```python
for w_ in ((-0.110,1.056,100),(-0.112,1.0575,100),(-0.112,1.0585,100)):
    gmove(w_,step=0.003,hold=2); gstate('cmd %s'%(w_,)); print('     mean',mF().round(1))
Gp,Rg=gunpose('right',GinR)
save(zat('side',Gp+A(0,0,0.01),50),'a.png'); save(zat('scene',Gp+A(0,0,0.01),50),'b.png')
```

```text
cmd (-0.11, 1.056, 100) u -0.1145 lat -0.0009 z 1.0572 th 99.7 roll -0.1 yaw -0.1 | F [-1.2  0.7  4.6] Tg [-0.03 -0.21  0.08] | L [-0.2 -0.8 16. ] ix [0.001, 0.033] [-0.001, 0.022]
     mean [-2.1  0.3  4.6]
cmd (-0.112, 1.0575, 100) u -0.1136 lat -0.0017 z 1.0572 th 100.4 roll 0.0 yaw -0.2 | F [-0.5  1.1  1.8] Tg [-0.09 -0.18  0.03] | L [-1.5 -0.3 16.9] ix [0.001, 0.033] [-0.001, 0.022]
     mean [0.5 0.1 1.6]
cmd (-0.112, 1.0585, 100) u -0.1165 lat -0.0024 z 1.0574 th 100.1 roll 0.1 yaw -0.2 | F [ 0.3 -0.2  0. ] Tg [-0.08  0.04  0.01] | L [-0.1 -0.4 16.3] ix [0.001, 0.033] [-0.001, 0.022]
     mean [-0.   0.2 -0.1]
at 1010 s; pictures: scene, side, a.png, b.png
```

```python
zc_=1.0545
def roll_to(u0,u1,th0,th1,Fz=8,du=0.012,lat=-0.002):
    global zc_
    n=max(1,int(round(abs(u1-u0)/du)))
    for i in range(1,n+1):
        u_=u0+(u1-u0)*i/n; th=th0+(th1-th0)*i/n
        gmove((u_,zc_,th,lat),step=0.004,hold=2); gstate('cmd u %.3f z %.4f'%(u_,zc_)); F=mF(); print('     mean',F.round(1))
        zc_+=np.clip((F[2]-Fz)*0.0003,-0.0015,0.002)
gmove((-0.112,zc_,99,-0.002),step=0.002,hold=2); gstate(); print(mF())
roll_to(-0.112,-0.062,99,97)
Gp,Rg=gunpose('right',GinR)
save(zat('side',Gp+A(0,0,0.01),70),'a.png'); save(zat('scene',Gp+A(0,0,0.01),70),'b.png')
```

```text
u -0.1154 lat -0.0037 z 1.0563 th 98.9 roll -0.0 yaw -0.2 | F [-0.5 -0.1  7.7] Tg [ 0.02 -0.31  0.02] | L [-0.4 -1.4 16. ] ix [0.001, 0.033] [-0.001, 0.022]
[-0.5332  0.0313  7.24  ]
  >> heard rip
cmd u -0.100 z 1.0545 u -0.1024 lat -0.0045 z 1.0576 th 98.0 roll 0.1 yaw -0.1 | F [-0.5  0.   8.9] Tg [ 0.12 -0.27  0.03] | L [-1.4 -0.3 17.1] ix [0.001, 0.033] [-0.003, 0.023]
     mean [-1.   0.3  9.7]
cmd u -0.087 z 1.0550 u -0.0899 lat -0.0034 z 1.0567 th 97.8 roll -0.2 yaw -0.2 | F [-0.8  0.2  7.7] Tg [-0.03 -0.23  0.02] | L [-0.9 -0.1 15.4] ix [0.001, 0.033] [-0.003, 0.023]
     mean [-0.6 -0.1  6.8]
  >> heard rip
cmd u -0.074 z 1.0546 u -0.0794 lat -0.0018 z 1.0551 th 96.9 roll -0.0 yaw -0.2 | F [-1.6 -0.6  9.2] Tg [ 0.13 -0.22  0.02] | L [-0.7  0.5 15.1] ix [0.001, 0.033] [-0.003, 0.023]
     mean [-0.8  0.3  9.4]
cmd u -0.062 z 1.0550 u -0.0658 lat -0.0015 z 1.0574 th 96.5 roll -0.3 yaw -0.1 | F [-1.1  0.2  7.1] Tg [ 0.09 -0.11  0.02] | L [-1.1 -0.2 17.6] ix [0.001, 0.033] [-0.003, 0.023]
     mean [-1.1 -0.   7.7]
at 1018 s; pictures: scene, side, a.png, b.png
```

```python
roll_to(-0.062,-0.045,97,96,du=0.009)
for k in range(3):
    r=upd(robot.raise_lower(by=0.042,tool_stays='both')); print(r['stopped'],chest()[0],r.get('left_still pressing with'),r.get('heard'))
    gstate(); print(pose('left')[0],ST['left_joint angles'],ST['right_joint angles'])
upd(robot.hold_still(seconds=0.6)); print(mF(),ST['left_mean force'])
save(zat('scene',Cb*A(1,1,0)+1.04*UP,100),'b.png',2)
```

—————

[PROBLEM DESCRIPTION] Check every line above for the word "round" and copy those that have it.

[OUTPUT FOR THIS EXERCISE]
    gmove(w_,step=0.003,hold=2); gstate('cmd %s'%(w_,)); print('     mean',mF().round(1))
    n=max(1,int(round(abs(u1-u0)/du)))
        gmove((u_,zc_,th,lat),step=0.004,hold=2); gstate('cmd u %.3f z %.4f'%(u_,zc_)); F=mF(); print('     mean',F.round(1))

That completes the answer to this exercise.